Alexandre Desplat's score is lyrical and emotional, weaving through scenes like a lament. The music doesn't just underscore emotion; it creates its own narrative thread, a wordless conversation between what the characters say and what they truly feel. During the Creature's solitary wanderings, the score becomes sparse, haunting—single notes that stretch into silence, mirroring his isolation.
The dialogue crackles with intelligence and pain. Characters speak in measured, thoughtful language that feels both elevated and deeply human. The Creature's speech, as he learns language, evolves from guttural sounds to eloquent philosophy, and you witness that transformation not just in what he says but how he says it. There's a scene where he describes his existence that left me breathless—the way he articulates the specific agony of being conscious but unwanted, alive but unloved. The language never feels stilted or archaic; instead, it captures how people sound when they're wrestling with impossible emotions and trying to make themselves understood.
Del Toro departs from Shelley's novel in significant ways—Elizabeth is now Victor's brother William's fiancée rather than Victor's childhood companion, which shifts the family dynamics. The film also moves faster through certain plot points, compressing timelines that Shelley took chapters to develop. But these changes serve del Toro's vision. He's less interested in strict adaptation than in capturing the novel's emotional truth—the horror of creating life without accepting responsibility for it, the tragedy of a being who wants only to be seen and loved.

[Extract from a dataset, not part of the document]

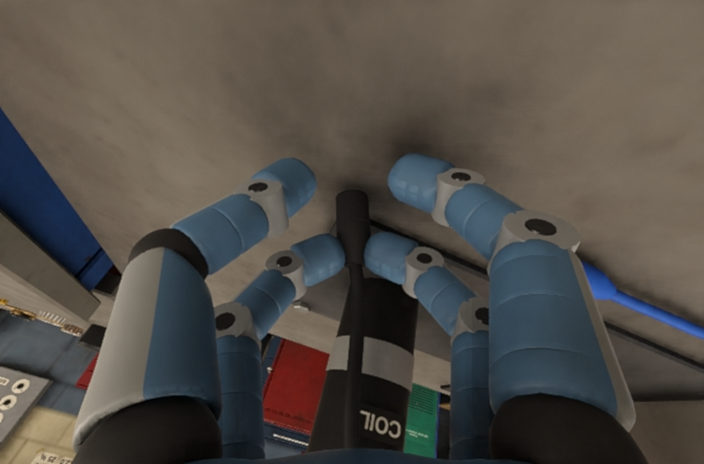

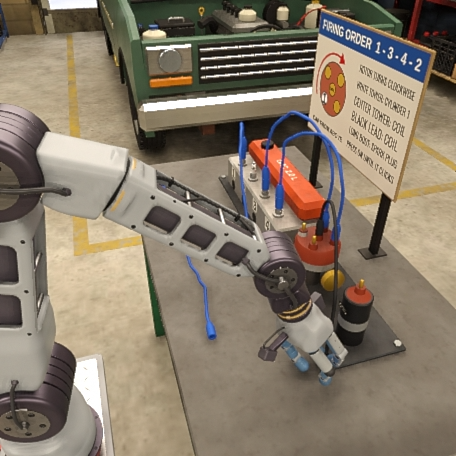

Del Toro has described this not as a horror movie but as "an incredibly emotional story", and that's exactly what he delivers. Yes, there are moments of gothic terror—the reanimation scene is visceral and disturbing—but the real horror is quieter. It's watching the Creature's hope die each time someone flees from his appearance. It's seeing Victor realise too late what he's done. It's understanding that both characters are trapped in a tragedy of their own making.
The film isn't perfect. The pacing drags in places, and at 150 minutes, some scenes could have been tightened. Occasionally, the film becomes too literal in its messaging, spelling out themes that would resonate more powerfully if left implicit. And while I appreciate del Toro's distinctive vision, purists who want a more faithful adaptation of Shelley's text might feel frustrated by his departures.
Here's the thing, though—while the film is available on Netflix now, this is a work that truly demands the theatrical experience. The sweeping landscapes, the intricate production design, Desplat's soaring score—all of it deserves the immersive power of a cinema. The gothic beauty, the rich colour work, the subtle performances—they all lose something essential when compressed onto smaller screens. This is a film meant to wash over audiences in waves, to envelop them completely. Watching it at home means missing layers of detail that del Toro and his team laboured over. If there's any possibility of catching it in a theatre, it's absolutely worth seeking out that experience.
Del Toro has spent his career finding humanity in the inhuman. His Pan's Labyrinth showed us that monsters can be gentler than men. The Shape of Water proved that love transcends the boundaries we draw between species. His Pinocchio reminded us that being real isn't about being flesh and blood—it's about having a heart.
Frankenstein makes viewers think about how we all create versions of people in our minds, then rage when they refuse to match our design. Victor wanted life without consequence. The Creature wanted acceptance without condition. Both were impossible dreams, yet both feel painfully familiar. We are all, in some way, both Victor and his creation—makers of our own isolations, yearning for connections we don't know how to build.